Moreover, recording requirements are also vital in brand licensing. If alterations are made on the licensing accord, the licensor should record the re-filing. There are no penalties for the action and there will be no effect on the failure.poor recording weakens attempts by the licensing firm to enforce commercial rights to the third party.
Setting up a Fully Owned Subsidiary
This process requires greater control and a key commitment in terms of capital and entails both higher risk and less flexibility. A firm may desire to invest through a fully owned subsidiary in the following circumstances:
- It must possess very precise assets with great possibility of generating high profits. An investing organization may wish to guard itself against probable opportunistic performance by a partner who uses firm’s assets to undertake his own interests. Moreover, the firm may prefer not to share the potentially high income that is generated by its assets.
- It must possess implicit assets allied to the firm internal organization, whose transmission to an external associate is not easy. In this case, a fully owned subsidy is preferred as compared to a joint venture (Barbara 2005, p. 156).
Setting a Joint Venture with a Local Market Player
A firm’s preference to set up a joint venture with a local market player is applicable in the following situations:
- The firm should share risks. For example, it is vital when the host country has economic and/or political stability.
- The business organization needs extra resources to add into foreign investment.
- The industry needs supply of complementary information by an associate. For instance, when it does not have sufficient trade know-how or country-specific familiarity, or the host state seems to be very exceptional to the home country.
This information is very hard to obtain in the market due to the related high cost of transacting business. Experimental studies have frequently focused on industry’s specific variables and country-specific variables in their advancement towards these hypothetical notions.

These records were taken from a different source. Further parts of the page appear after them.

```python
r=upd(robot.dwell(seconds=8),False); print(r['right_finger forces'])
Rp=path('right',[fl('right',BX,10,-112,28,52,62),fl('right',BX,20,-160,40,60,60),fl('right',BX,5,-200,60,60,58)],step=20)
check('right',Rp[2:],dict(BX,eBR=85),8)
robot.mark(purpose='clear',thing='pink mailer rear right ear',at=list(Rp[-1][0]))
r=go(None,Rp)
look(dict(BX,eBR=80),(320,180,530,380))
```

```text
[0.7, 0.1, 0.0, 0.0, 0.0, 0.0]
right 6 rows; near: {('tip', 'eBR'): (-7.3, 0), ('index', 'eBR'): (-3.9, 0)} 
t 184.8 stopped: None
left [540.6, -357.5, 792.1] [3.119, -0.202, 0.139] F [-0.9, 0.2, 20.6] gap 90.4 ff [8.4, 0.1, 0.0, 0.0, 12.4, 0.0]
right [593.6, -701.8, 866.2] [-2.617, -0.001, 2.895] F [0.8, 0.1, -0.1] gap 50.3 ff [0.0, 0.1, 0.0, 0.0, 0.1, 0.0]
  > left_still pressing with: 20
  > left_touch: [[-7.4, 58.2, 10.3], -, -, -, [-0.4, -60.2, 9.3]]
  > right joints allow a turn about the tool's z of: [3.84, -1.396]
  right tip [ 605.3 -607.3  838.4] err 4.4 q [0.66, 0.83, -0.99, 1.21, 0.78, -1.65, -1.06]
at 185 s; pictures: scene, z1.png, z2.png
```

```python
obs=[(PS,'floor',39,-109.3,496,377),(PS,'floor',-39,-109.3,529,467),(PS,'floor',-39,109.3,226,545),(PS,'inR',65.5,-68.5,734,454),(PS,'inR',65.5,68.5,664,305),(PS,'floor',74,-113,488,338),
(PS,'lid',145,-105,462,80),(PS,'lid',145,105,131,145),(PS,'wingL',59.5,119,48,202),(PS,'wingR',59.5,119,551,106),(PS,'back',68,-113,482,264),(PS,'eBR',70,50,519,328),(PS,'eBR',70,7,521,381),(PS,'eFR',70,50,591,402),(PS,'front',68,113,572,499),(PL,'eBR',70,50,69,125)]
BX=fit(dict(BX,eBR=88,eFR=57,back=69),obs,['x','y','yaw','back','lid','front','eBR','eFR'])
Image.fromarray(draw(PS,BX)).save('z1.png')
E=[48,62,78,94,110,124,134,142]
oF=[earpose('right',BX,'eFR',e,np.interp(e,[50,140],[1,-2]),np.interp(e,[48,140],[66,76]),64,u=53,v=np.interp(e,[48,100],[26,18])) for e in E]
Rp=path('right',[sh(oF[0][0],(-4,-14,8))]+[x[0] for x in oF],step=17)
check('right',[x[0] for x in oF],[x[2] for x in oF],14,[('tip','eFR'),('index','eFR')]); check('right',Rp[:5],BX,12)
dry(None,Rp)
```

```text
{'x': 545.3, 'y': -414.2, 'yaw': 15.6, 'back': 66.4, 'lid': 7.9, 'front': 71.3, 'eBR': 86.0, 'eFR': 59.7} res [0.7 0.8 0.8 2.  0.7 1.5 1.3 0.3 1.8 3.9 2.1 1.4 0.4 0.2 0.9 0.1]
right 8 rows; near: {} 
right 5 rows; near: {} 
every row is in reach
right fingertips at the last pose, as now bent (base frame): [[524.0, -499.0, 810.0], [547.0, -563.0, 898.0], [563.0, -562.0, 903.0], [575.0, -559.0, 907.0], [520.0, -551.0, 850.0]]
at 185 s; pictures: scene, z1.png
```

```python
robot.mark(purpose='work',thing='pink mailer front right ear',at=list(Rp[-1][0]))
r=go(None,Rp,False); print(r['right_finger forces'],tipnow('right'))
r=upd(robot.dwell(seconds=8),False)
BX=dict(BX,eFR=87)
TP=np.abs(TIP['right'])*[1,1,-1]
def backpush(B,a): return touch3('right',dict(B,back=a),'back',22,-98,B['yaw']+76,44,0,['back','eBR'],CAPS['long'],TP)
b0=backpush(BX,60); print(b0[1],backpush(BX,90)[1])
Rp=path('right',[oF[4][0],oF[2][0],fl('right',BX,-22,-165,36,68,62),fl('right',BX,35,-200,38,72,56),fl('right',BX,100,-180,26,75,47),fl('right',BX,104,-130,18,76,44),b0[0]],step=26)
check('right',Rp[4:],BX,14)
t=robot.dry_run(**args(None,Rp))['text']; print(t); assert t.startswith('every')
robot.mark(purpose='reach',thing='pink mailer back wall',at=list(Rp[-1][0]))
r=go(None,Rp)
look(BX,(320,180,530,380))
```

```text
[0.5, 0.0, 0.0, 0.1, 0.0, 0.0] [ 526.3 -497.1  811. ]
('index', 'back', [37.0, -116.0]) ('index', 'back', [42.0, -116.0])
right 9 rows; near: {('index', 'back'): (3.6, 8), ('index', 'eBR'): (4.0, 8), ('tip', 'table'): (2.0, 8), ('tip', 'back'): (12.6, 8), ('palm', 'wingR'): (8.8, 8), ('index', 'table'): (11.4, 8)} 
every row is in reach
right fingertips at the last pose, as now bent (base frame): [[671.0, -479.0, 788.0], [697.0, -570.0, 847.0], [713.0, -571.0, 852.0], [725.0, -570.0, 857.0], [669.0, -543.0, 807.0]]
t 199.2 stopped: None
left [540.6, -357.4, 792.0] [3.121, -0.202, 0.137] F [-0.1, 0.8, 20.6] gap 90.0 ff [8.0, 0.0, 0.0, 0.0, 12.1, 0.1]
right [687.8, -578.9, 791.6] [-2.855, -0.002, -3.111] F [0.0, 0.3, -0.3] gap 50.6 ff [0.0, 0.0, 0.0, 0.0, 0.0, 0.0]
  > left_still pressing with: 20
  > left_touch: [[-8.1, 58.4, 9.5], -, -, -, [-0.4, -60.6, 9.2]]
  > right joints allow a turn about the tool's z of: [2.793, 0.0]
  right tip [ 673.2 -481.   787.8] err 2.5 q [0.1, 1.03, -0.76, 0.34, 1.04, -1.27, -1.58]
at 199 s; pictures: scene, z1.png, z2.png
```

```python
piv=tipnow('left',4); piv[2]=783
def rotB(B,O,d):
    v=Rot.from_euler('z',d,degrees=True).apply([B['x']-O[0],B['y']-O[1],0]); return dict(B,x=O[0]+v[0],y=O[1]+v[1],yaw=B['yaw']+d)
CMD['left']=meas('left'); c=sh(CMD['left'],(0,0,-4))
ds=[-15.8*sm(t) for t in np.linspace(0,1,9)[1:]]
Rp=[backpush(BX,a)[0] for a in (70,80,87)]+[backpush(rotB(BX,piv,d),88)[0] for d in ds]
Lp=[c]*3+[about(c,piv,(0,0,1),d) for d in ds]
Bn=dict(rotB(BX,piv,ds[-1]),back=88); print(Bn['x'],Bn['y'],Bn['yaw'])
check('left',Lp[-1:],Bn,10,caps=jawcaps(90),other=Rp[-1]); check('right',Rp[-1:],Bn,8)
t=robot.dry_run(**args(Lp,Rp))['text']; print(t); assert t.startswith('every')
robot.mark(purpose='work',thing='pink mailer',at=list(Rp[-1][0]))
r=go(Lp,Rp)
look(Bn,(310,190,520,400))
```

In conclusion, the nature lab should license a brand to a local market player since there are differences in brand licensing in different parts of the world. The company should therefore use direct exports to Latin America. Using the advantage of large scale economies, it can effectively control distribution. Licensing will ensure that the company:
- Has the ability to enter the market by using its existing resources
- Gain more income from using the available technology
- Minimize political risk because the license provides local ownership
- The company is new in the area and licensing favors mew companies
- The company will experience the market for future investment
- Accessibility to those markets restricted by trade barriers
There should also be the need for a better childhood schooling to reduce prospective vulnerabilities in children (Gutierrez 2004, p.133).
Barbara, K 2005, Columbia, Arcadia Publishing, Mount Pleasant.
Gutierrez, D 2004, The Columbia history of Latinos in the United States since 1960, Columbia University Press, Washington.
Keyser, J 1992, Indian rock art of the Columbia plateau, University of Washington Press, Washington.
Merchant, C 2005, The Columbia guide to American environmental history, Columbia University Press, New York.
Shaw, C & Ivens, J 2004, Building great customer experiences: beyond philosophy, Palgrave, Macmillan.